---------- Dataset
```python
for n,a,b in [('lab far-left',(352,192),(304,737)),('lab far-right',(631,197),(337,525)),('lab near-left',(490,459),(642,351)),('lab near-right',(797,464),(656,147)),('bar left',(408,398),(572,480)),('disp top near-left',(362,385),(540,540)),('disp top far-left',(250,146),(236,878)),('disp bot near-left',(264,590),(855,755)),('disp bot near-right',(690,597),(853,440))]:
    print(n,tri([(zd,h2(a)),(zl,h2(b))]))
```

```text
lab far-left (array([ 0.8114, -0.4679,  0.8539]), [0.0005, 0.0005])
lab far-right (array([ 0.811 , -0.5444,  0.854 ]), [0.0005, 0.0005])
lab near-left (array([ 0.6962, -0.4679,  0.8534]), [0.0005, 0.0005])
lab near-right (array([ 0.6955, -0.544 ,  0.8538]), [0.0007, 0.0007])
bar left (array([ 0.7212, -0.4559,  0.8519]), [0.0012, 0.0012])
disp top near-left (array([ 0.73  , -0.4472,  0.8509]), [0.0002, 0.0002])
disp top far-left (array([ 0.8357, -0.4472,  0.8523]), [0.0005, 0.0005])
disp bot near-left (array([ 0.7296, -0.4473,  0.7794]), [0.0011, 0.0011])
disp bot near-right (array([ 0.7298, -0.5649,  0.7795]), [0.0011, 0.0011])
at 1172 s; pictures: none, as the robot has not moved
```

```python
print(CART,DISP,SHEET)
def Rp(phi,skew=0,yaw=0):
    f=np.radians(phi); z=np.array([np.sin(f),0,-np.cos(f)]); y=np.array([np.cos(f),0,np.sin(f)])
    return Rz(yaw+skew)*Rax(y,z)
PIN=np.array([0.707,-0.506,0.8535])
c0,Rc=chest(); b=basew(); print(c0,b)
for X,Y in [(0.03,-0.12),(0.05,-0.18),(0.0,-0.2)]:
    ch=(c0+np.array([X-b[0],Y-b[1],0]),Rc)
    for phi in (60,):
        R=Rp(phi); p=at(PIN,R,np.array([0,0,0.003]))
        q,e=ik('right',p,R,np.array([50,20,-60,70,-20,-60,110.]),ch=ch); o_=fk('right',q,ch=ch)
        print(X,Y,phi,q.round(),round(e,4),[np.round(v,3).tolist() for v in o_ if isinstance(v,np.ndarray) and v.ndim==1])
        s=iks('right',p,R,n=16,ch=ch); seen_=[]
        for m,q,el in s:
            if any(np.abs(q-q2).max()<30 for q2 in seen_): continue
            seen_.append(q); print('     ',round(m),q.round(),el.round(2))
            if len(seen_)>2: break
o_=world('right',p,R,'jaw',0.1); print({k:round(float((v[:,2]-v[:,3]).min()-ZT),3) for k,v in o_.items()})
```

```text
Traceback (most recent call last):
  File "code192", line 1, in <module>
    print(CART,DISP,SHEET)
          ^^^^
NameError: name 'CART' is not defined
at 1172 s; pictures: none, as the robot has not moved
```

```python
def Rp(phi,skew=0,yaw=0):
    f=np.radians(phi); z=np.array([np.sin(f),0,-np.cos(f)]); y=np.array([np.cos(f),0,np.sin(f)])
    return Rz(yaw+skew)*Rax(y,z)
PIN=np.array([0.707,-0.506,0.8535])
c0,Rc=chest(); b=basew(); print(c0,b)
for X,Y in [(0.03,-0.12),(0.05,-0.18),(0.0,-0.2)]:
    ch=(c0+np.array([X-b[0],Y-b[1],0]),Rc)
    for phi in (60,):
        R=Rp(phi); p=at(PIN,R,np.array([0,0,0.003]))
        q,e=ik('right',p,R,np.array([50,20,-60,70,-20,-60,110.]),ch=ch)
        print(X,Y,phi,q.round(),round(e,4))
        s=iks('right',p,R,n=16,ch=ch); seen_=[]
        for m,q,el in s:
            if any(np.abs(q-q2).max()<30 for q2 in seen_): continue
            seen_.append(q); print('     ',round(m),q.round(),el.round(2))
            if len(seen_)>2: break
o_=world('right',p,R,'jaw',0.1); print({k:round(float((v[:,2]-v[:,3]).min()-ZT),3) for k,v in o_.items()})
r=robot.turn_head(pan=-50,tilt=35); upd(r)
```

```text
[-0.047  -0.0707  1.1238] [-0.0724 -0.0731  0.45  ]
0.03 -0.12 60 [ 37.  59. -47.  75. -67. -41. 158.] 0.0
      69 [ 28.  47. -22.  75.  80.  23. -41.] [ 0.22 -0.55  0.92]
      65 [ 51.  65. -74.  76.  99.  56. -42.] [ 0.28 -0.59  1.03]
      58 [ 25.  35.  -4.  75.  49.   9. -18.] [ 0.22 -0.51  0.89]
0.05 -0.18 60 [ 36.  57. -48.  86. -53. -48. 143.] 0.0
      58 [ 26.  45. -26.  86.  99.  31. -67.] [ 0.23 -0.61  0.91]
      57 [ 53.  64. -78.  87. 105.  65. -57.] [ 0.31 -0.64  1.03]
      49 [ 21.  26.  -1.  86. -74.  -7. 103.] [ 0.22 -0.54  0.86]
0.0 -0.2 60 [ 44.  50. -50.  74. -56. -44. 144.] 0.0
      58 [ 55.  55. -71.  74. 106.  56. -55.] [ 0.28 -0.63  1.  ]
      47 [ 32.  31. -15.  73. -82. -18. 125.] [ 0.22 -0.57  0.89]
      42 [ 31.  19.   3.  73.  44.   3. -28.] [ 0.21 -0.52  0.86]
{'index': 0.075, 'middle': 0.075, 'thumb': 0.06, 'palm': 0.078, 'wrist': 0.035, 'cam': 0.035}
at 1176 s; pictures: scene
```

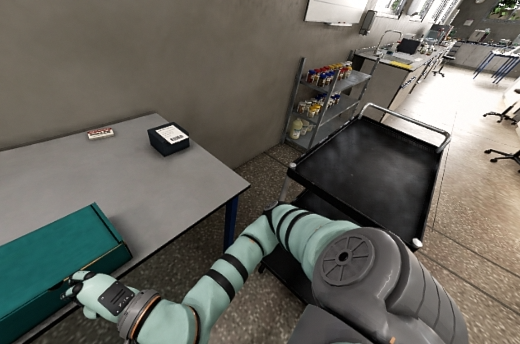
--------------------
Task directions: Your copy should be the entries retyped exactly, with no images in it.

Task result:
```python
for n,a,b in [('lab far-left',(352,192),(304,737)),('lab far-right',(631,197),(337,525)),('lab near-left',(490,459),(642,351)),('lab near-right',(797,464),(656,147)),('bar left',(408,398),(572,480)),('disp top near-left',(362,385),(540,540)),('disp top far-left',(250,146),(236,878)),('disp bot near-left',(264,590),(855,755)),('disp bot near-right',(690,597),(853,440))]:
    print(n,tri([(zd,h2(a)),(zl,h2(b))]))
```

```text
lab far-left (array([ 0.8114, -0.4679,  0.8539]), [0.0005, 0.0005])
lab far-right (array([ 0.811 , -0.5444,  0.854 ]), [0.0005, 0.0005])
lab near-left (array([ 0.6962, -0.4679,  0.8534]), [0.0005, 0.0005])
lab near-right (array([ 0.6955, -0.544 ,  0.8538]), [0.0007, 0.0007])
bar left (array([ 0.7212, -0.4559,  0.8519]), [0.0012, 0.0012])
disp top near-left (array([ 0.73  , -0.4472,  0.8509]), [0.0002, 0.0002])
disp top far-left (array([ 0.8357, -0.4472,  0.8523]), [0.0005, 0.0005])
disp bot near-left (array([ 0.7296, -0.4473,  0.7794]), [0.0011, 0.0011])
disp bot near-right (array([ 0.7298, -0.5649,  0.7795]), [0.0011, 0.0011])
at 1172 s; pictures: none, as the robot has not moved
```

```python
print(CART,DISP,SHEET)
def Rp(phi,skew=0,yaw=0):
    f=np.radians(phi); z=np.array([np.sin(f),0,-np.cos(f)]); y=np.array([np.cos(f),0,np.sin(f)])
    return Rz(yaw+skew)*Rax(y,z)
PIN=np.array([0.707,-0.506,0.8535])
c0,Rc=chest(); b=basew(); print(c0,b)
for X,Y in [(0.03,-0.12),(0.05,-0.18),(0.0,-0.2)]:
    ch=(c0+np.array([X-b[0],Y-b[1],0]),Rc)
    for phi in (60,):
        R=Rp(phi); p=at(PIN,R,np.array([0,0,0.003]))
        q,e=ik('right',p,R,np.array([50,20,-60,70,-20,-60,110.]),ch=ch); o_=fk('right',q,ch=ch)
        print(X,Y,phi,q.round(),round(e,4),[np.round(v,3).tolist() for v in o_ if isinstance(v,np.ndarray) and v.ndim==1])
        s=iks('right',p,R,n=16,ch=ch); seen_=[]
        for m,q,el in s:
            if any(np.abs(q-q2).max()<30 for q2 in seen_): continue
            seen_.append(q); print('     ',round(m),q.round(),el.round(2))
            if len(seen_)>2: break
o_=world('right',p,R,'jaw',0.1); print({k:round(float((v[:,2]-v[:,3]).min()-ZT),3) for k,v in o_.items()})
```

```text
Traceback (most recent call last):
  File "code192", line 1, in <module>
    print(CART,DISP,SHEET)
          ^^^^
NameError: name 'CART' is not defined
at 1172 s; pictures: none, as the robot has not moved
```

```python
def Rp(phi,skew=0,yaw=0):
    f=np.radians(phi); z=np.array([np.sin(f),0,-np.cos(f)]); y=np.array([np.cos(f),0,np.sin(f)])
    return Rz(yaw+skew)*Rax(y,z)
PIN=np.array([0.707,-0.506,0.8535])
c0,Rc=chest(); b=basew(); print(c0,b)
for X,Y in [(0.03,-0.12),(0.05,-0.18),(0.0,-0.2)]:
    ch=(c0+np.array([X-b[0],Y-b[1],0]),Rc)
    for phi in (60,):
        R=Rp(phi); p=at(PIN,R,np.array([0,0,0.003]))
        q,e=ik('right',p,R,np.array([50,20,-60,70,-20,-60,110.]),ch=ch)
        print(X,Y,phi,q.round(),round(e,4))
        s=iks('right',p,R,n=16,ch=ch); seen_=[]
        for m,q,el in s:
            if any(np.abs(q-q2).max()<30 for q2 in seen_): continue
            seen_.append(q); print('     ',round(m),q.round(),el.round(2))
            if len(seen_)>2: break
o_=world('right',p,R,'jaw',0.1); print({k:round(float((v[:,2]-v[:,3]).min()-ZT),3) for k,v in o_.items()})
r=robot.turn_head(pan=-50,tilt=35); upd(r)
```

```text
[-0.047  -0.0707  1.1238] [-0.0724 -0.0731  0.45  ]
0.03 -0.12 60 [ 37.  59. -47.  75. -67. -41. 158.] 0.0
      69 [ 28.  47. -22.  75.  80.  23. -41.] [ 0.22 -0.55  0.92]
      65 [ 51.  65. -74.  76.  99.  56. -42.] [ 0.28 -0.59  1.03]
      58 [ 25.  35.  -4.  75.  49.   9. -18.] [ 0.22 -0.51  0.89]
0.05 -0.18 60 [ 36.  57. -48.  86. -53. -48. 143.] 0.0
      58 [ 26.  45. -26.  86.  99.  31. -67.] [ 0.23 -0.61  0.91]
      57 [ 53.  64. -78.  87. 105.  65. -57.] [ 0.31 -0.64  1.03]
      49 [ 21.  26.  -1.  86. -74.  -7. 103.] [ 0.22 -0.54  0.86]
0.0 -0.2 60 [ 44.  50. -50.  74. -56. -44. 144.] 0.0
      58 [ 55.  55. -71.  74. 106.  56. -55.] [ 0.28 -0.63  1.  ]
      47 [ 32.  31. -15.  73. -82. -18. 125.] [ 0.22 -0.57  0.89]
      42 [ 31.  19.   3.  73.  44.   3. -28.] [ 0.21 -0.52  0.86]
{'index': 0.075, 'middle': 0.075, 'thumb': 0.06, 'palm': 0.078, 'wrist': 0.035, 'cam': 0.035}
at 1176 s; pictures: scene
```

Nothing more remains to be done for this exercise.